Over the following weeks I considered how the corn taken from the indigenous people was handed back as liquor, and how ultimately the corn was refined and engineered until even our food became poison. The modern weaponization of food reveals a lot about our culture. And even without this ongoing horror show, abundance itself, taken to absurd excess and with no counterbalancing force, has proven intoxicating, disorienting, stupefying. In direct consequence, the nation’s capacity for seriousness has largely been drained into petty concerns: personal fortunes, financial shenanigans, political appeasements and intrigues, juridical abuses and the proliferation of “industries” devoted to amusement, obfuscation, sickening food, needless wars, useless trash, industrial imprisonment, and various other brands of mass-marketed or state-sponsored death.

So what is the austerity we’re being invited to, with increasingly insistent knocks upon the door? What forms help us to strip down, be humbled, become innocent of the guile and subterfuge of the mind, and open ourselves to receive a level of truth that comes from a clear inner connection with life? Austerity often looks like a taking away of things. In addition to the possibility of embarking upon the rigorous traditional teaching path of tobacco itself, austerity can take the form of fasting, for example, or of sacrifice. It can take the form of physical extremes: heat, cold, voluntary isolation, vigorous exercise or other kinds of endurance. It can take the form of discipline — even disciplined thought, for example — or spiritual or artistic practice. Any form of letting go can be an austerity, but especially letting go of habits and cherished beliefs or certainties. Pride, vanity, gluttony, sloth, etc… these are all just habits, too. Devoted service of any kind can also be an austerity. In effect, the basic principle of austerity is the cutting or dropping away of that which does not serve. In so doing it allows us to connect more deeply with the things that do serve, and then to build again from there. This is what I mean by true seriousness as an outcome of austerity, and austerity being the necessary steering wheel to direct our abundance in a life-giving way.
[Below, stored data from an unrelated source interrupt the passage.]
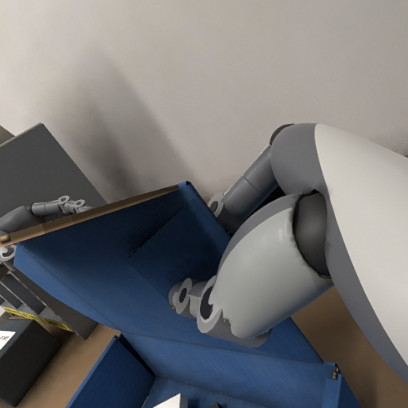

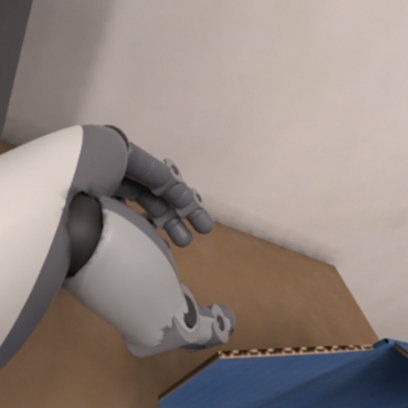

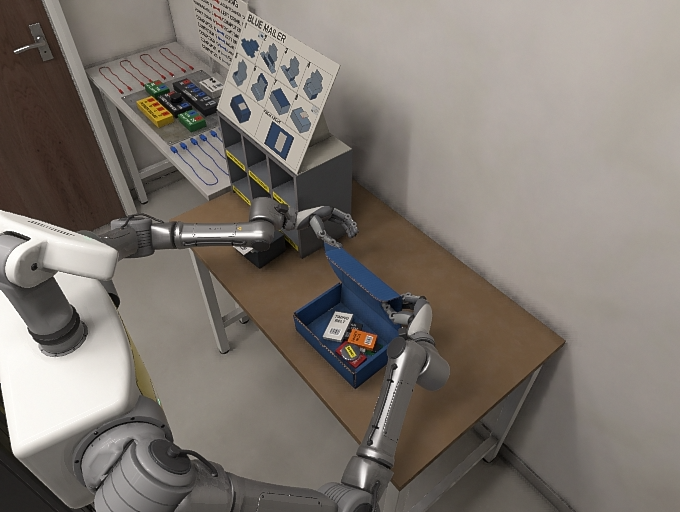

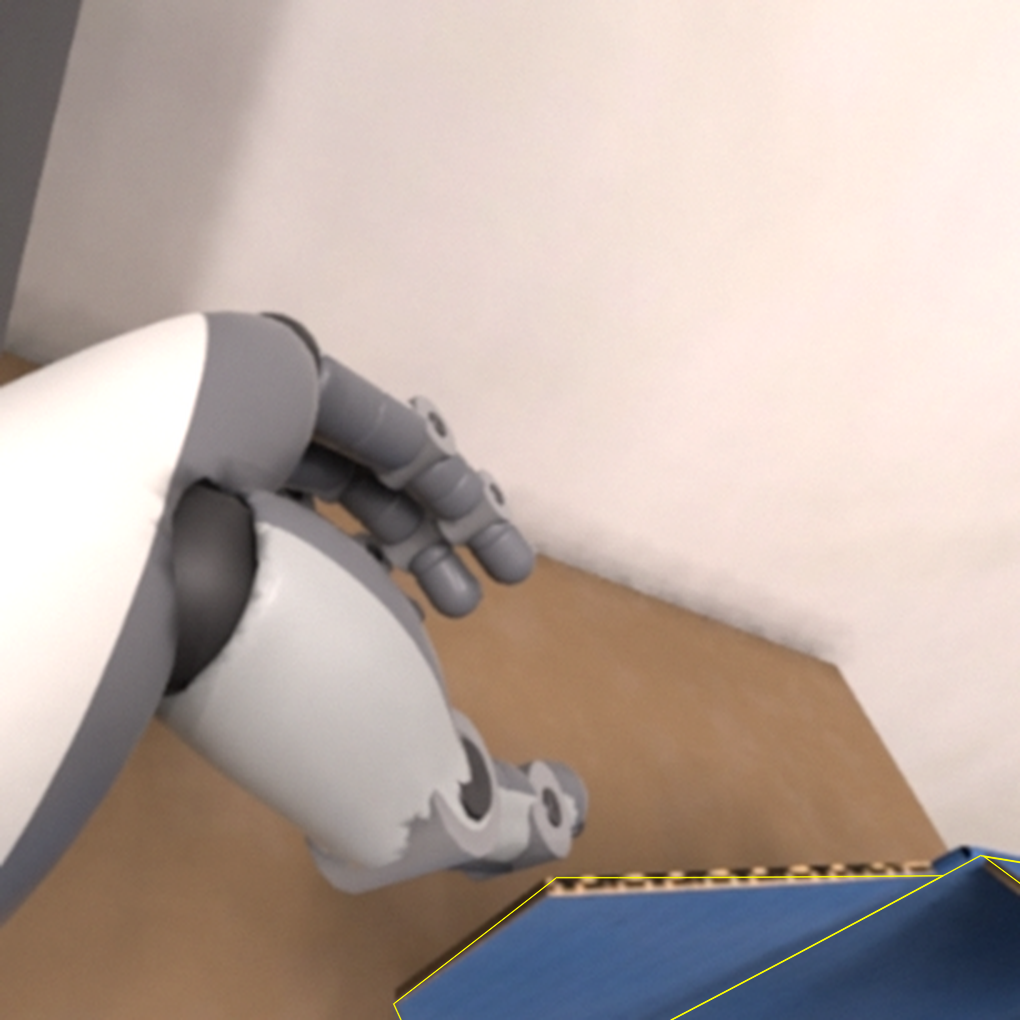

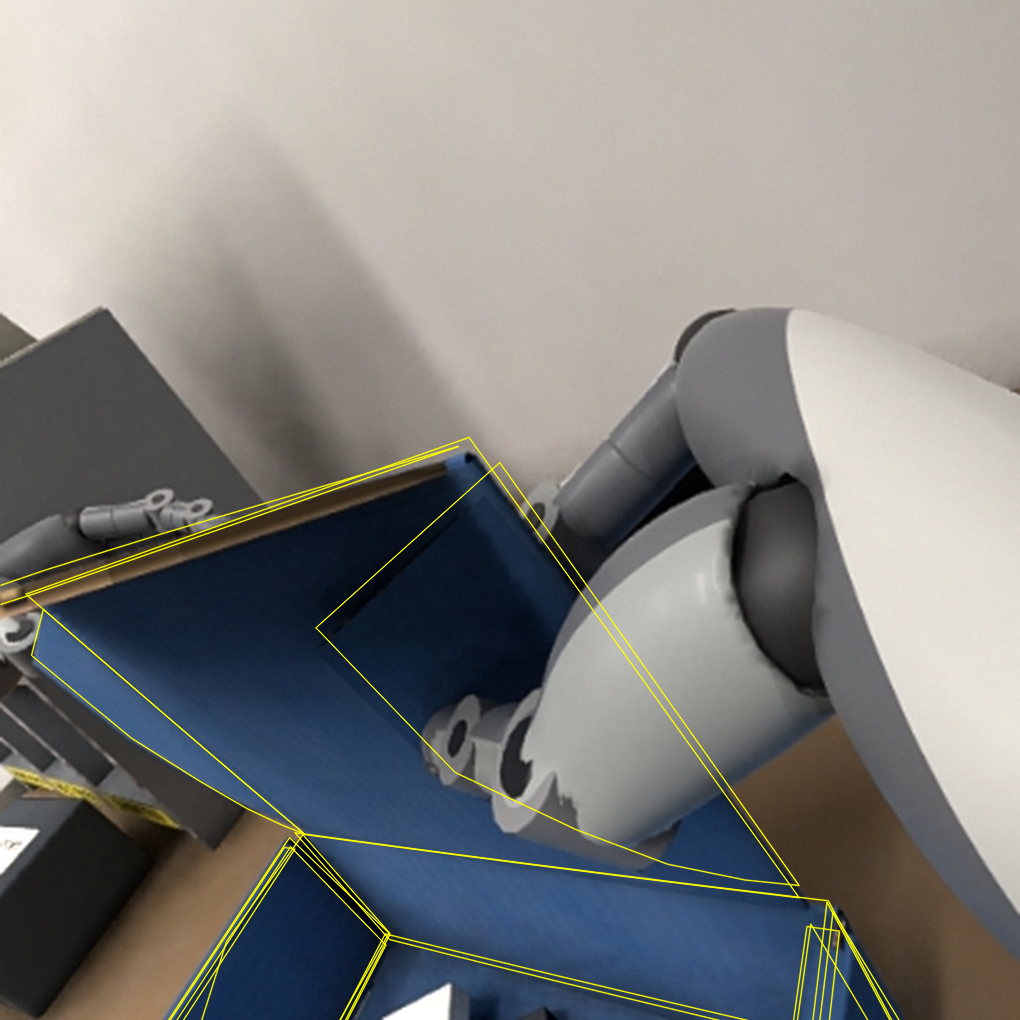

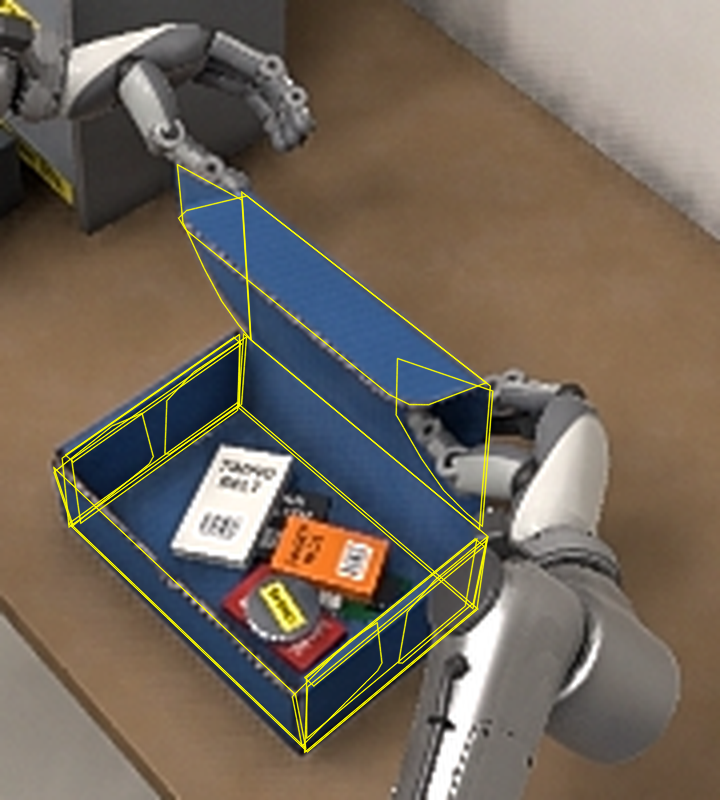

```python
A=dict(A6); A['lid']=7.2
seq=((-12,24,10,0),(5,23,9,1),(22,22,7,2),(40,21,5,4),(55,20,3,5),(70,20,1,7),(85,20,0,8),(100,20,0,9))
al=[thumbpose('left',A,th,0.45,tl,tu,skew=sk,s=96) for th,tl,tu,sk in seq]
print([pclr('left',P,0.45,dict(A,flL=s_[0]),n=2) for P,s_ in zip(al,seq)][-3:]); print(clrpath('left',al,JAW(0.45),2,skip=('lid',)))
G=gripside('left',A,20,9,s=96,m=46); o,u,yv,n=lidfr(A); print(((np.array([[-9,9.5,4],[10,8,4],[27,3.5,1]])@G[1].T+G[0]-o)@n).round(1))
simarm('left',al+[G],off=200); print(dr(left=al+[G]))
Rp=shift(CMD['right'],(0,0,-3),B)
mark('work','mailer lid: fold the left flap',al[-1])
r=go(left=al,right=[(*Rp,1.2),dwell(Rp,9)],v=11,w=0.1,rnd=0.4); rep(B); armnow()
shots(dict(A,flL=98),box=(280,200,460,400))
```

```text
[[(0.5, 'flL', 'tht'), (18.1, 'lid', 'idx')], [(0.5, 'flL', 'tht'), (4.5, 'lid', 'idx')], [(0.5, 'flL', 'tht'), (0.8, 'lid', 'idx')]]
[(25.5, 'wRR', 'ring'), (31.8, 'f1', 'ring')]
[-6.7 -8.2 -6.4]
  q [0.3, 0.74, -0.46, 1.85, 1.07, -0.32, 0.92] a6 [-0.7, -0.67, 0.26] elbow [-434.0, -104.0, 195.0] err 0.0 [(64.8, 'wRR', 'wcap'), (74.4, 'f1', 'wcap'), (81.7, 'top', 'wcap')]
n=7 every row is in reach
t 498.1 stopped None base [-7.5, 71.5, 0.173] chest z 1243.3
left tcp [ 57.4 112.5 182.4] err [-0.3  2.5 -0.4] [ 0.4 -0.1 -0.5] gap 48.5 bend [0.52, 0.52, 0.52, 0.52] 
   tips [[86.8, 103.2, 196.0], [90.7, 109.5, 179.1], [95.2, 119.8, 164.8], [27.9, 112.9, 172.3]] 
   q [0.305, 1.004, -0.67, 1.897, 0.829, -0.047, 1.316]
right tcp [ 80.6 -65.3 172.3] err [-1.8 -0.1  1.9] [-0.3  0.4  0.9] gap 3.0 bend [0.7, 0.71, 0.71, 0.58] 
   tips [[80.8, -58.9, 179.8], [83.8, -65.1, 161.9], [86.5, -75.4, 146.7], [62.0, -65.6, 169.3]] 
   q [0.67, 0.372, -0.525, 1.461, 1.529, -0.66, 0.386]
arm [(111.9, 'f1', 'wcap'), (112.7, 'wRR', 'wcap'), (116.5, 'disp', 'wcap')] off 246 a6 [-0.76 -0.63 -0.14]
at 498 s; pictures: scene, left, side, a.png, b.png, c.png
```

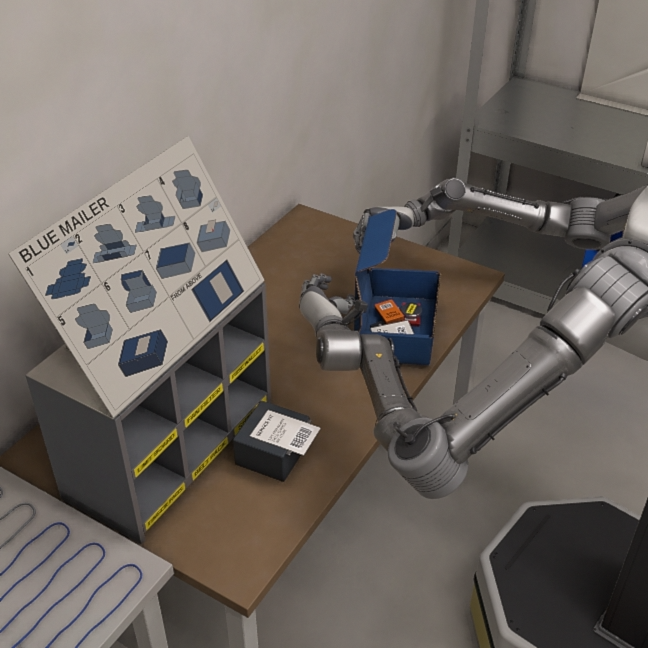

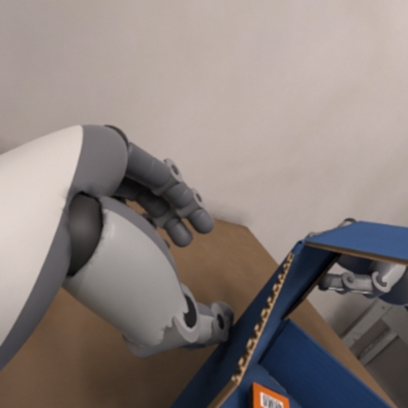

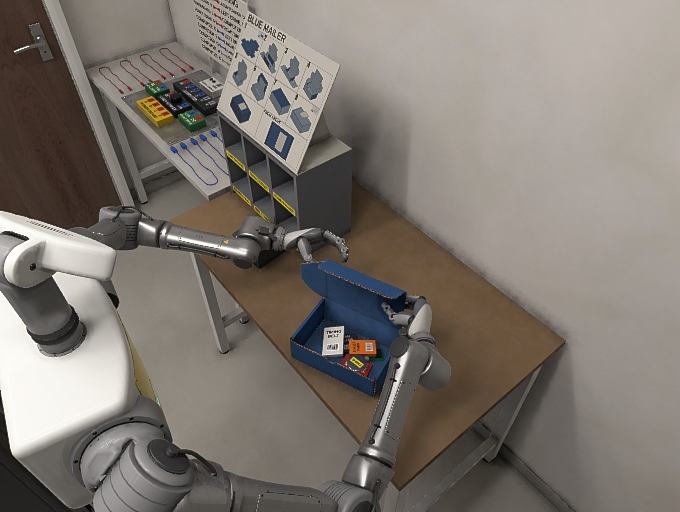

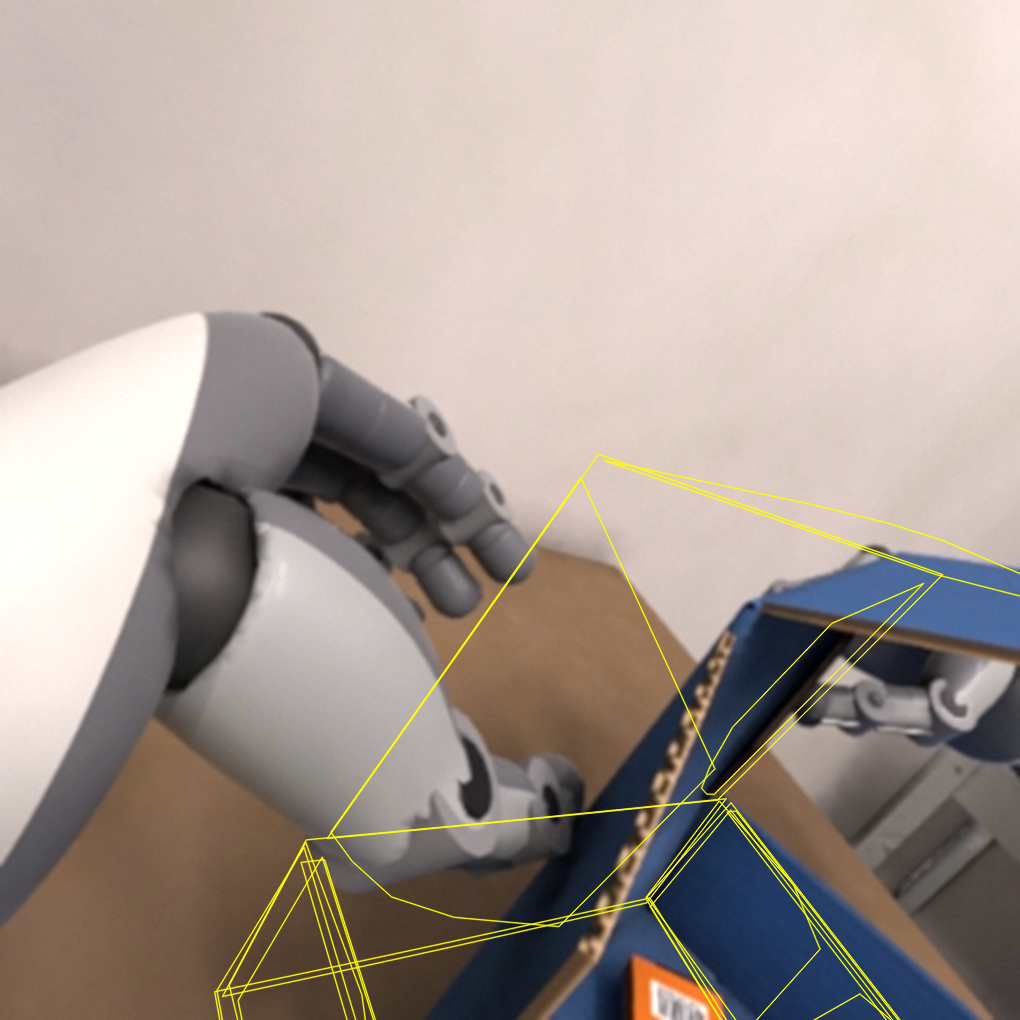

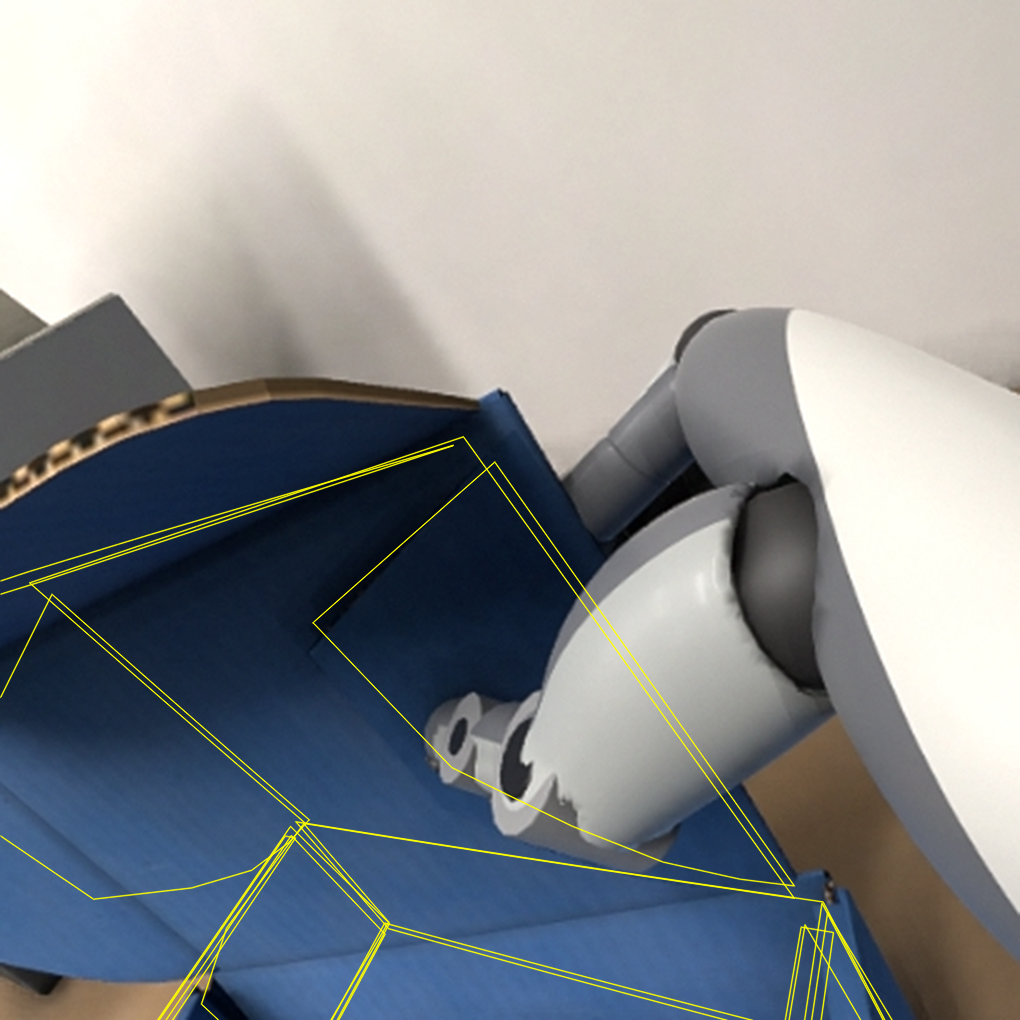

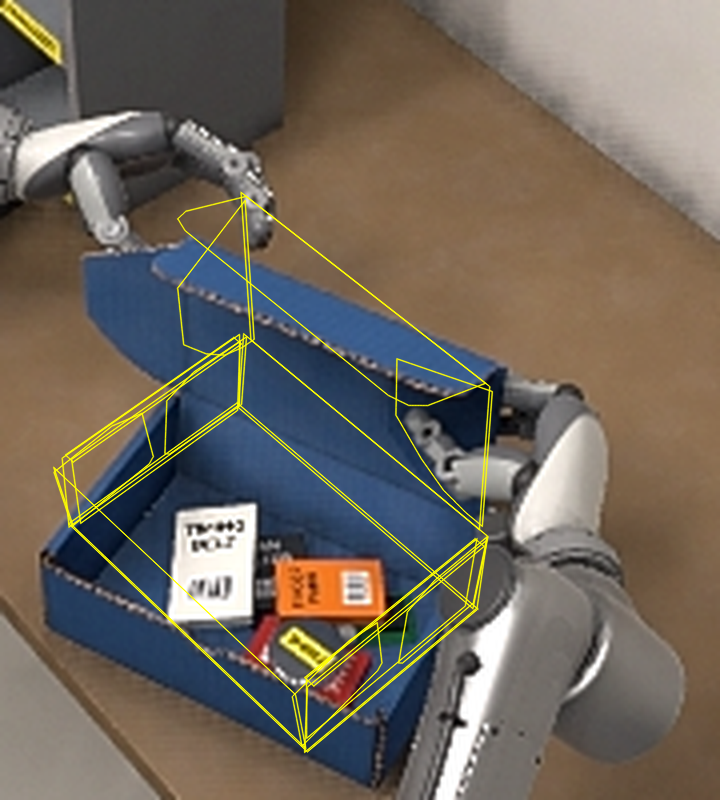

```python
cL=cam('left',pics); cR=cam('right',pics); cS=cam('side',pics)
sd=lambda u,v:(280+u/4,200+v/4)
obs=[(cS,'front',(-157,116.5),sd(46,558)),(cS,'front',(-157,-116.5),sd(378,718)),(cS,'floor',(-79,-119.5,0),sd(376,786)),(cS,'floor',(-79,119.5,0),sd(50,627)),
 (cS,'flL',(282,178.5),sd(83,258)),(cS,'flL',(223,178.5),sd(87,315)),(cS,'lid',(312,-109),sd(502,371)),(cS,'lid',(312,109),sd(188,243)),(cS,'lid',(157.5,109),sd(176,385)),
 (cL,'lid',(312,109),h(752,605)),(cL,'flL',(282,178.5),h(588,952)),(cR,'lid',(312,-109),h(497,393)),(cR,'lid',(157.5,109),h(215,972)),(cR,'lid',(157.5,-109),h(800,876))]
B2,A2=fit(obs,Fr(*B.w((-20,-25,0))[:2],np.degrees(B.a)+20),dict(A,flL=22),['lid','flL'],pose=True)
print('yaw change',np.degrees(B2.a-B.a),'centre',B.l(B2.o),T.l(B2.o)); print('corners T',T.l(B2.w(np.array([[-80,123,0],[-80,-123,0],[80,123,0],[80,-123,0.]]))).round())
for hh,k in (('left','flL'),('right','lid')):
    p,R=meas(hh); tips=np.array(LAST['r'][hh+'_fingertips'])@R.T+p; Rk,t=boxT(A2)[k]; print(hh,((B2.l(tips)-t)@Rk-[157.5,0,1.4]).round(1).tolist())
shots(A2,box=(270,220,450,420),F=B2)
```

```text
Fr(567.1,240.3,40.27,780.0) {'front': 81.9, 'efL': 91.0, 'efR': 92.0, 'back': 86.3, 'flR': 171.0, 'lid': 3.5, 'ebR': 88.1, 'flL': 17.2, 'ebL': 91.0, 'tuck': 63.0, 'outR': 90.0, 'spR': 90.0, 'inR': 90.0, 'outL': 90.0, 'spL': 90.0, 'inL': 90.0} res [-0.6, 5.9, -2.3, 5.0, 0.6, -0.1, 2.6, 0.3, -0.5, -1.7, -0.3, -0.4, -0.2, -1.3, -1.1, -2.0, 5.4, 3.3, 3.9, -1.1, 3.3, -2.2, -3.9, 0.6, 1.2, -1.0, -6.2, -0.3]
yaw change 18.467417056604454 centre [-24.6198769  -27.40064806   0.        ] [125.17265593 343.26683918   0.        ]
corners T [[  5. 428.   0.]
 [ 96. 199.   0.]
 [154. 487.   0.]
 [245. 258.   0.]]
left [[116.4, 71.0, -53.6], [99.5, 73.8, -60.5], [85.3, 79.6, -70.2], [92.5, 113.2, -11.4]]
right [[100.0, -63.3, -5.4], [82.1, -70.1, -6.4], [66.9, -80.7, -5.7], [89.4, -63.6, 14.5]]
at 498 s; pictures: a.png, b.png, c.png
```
However, I feel a little cautious about extolling the virtue of seriousness given how much mock-seriousness flows through the media and our business and governmental institutions. For many, the habit of hiding within a parody of seriousness serves just as poorly as any of the other vices. In fact, for the habitually serious, letting go of that habit could very well be an austerity, since almost always such seriousness is a cover for something else, perhaps an ego-driven desire to be taken seriously, for example, or a need to intimidate or control others, or perhaps a need to maintain an inflated sense of self-importance. None of these in themselves are truly serious goals.

Stripped down and left open, however, we can arrive, be present and feel what there is to feel. What I notice in this emptiness is that the feelings of betrayal in the air are now meeting with those moving through the earth beneath my feet. They meet in me; I am a connection point. When I say that the feeling of betrayal is a place of “functional resonance,” what I mean is that standing at this point of intersection, any efforts made toward healing the terrible betrayals of the past will be catalyzed by unflinchingly surveying the scope of the enormous betrayals of the present, and vice versa. They are connected phenomena. It may seem like the past is past, so why bother? Or it may seem that the present is our culture’s just deserts, or that the situation is hopeless, or there’s really no problem, so why bother? But the past isn’t ‘past’ when it is present in my feeling body, and the present is just another opportunity to address the dynamic as a whole.

This is what’s coming to me now.

And I feel that, one way or another, it’s what’s coming to all of us. Therefore, it’s best to understand both the current winds that blow and the earth that yet trembles beneath us with the burdens of the past by understanding the emotional dynamics that connect the two. Healing this is serious work, but it’s better to undertake it now and willingly than to wait until the manifestations of the pattern get any more deeply engraved on the world than they already are.